En el blog "La buhardilla de Jerónimo" fue publicado el siguiente texto perteneciente a un gran escritor católico argentino: Hugo Wast. Su lectura es recomendable por la excelente alegoría con que define el perfil de un novel sacerdote y aquel que ya ha recorrido un largo trecho en su vida apostólica. Si usted es sacerdote, léalo, quizás le dé tema para meditar. Si no lo es, acérquelo a algún cura conocido, ser lo agradecerá. Disfrútelo.
Todo sacerdote joven me parece un buque que parte por primera vez hacia alta mar.
Todo sacerdote viejo me parece un buque que va llegando al puerto.

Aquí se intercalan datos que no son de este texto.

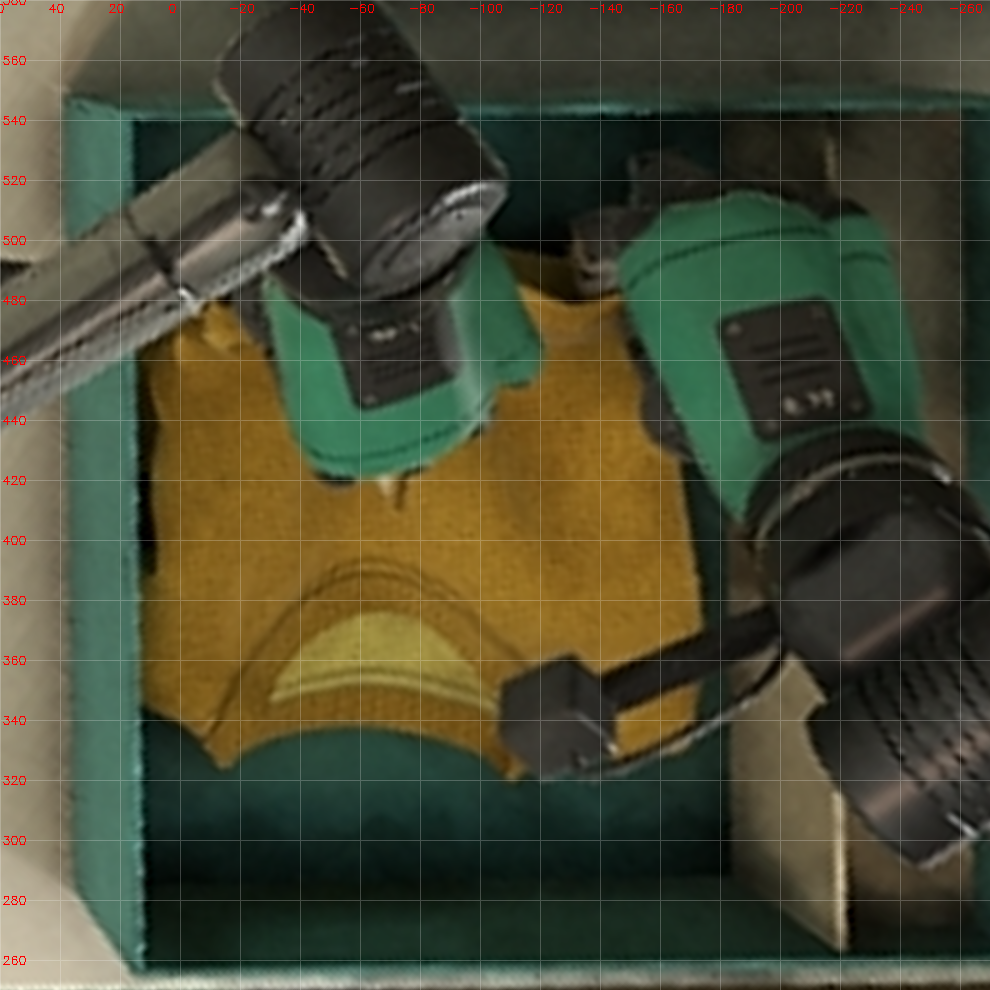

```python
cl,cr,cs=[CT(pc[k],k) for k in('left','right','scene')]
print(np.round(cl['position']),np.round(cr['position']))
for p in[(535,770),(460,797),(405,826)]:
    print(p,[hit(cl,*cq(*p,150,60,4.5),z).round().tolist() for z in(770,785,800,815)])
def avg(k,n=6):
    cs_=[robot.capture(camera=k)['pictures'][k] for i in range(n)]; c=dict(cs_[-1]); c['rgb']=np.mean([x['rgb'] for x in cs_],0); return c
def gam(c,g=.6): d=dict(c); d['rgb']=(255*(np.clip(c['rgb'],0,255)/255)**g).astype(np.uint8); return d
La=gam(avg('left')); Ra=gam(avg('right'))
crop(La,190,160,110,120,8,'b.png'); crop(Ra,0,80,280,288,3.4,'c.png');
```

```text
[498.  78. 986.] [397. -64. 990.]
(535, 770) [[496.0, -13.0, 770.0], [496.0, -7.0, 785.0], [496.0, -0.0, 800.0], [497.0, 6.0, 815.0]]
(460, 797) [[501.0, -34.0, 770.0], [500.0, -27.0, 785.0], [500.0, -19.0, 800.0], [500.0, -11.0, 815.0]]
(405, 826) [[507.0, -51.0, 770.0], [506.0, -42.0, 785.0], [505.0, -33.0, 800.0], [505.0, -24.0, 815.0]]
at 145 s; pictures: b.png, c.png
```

Me he cruzado en el mar, en uno de los siete mares del mundo, con dos buques, uno viejo y otro nuevo.
No
sé por qué razones siempre que veo un buque viejo me pongo a imaginar
las aventuras, los peligros, las tormentas que ha pasado; y delante de
uno nuevo, todo lo que le aguarda.
Me he cruzado con dos, el uno viejo y el otro nuevo.
El
viejo iba llegando al puerto, con su casco despintado, sus velas en
jirones, sus masteleros en astillas, pero con su proa tajante y su timón
obediente y firme, de modo que se mantenía en la buena ruta.
El
otro recién botado al agua, navegaba hacia alta mar, relumbrante, con
su arboladura nueva, sus cuerdas blancas, sus velas sonoras y al viento,
que le daba en el costado. El agua hervía en espuma, bajo su quilla que
abría un profundo surco en las olas.
Todo
le sonreía, el sol, el cielo, la brisa, que cantaba en sus obenques,
las ligeras nubes que le daban sombra, los delfines que danzaban a su
alrededor y las gaviotas que se posaban en sus jarcias. Y él avanzaba
libre y ufano, hacia los misterios del primero de los siete mares,
seguro de sus lonas, de sus maderas y de sus forros de cobre y de su
timón nuevo.
Y yo
rogué por él, que antes de llegar al puerto tenía que humillar la
soberbia en el Atlántico, cerrar los ojos y oídos a los espejismos y a
los cantos de las sirenas en el Mediterráneo; dominar la ira en el Rojo;
sobreponerse a la gula en el Índico; desafiar los tifones de la envidia
en el Mar de la China; despreciar las mordeduras de la avaricia en el
Pacífico; luchar contra el frío del alma en el Ártico; y vencer la
pereza en el Mar de Sargazos, que más que un mar es la plaga de todos
los mares.
Cuando
veo un sacerdote viejo, deslucido en su traje y en su palabra, distraído
como quien tiene el corazón en otra parte, sordo a los rumores de la
tierra y atento a las voces que le hablan en sueños como a Samuel,
pienso que invita a cantar un Te Deum, porque es un navío que ha pasado
ya las tormentas de los siete mares.
Cuando
veo uno joven, que emprende su periplo, impaciente de surcar los
océanos, con demasiada confianza en la altura de sus mástiles y en lo
pulido de sus cascos y en la gallardía de sus lonas; que mira poco el
cielo para orientar su rumbo y mucho las máquinas que fabrican los
hombres, tengo miedo por él.
Y
más si es artista; y mucho más si es elocuente; y muchísimo más si es
ingenuo y ama el ruido, y cree que le falta tiempo y puede dejar hoy
esta rúbrica, mañana este rezo, después esta meditación, ser impuntual
en la hora de su Misa; ser distraído en su breviario.
¡Ay! ¡Cuántos mares y cuántos escollos delante de su proa y qué lejos el puerto!
Llegará, sin duda, si deja de mirar la brújula de los hombres y levanta el corazón hasta la Estrella de la Mañana.
Llamamos
así a la Virgen, pero es también una de las más preciosas advocaciones
de Jesús, que dice de Sí Mismo en el último capítulo del Apocalipsis:
“Yo Soy Jesús, la espléndida y luminosa Estrella de la Mañana”.
Tomado de "Navega hacia alta mar", de Hugo Wast.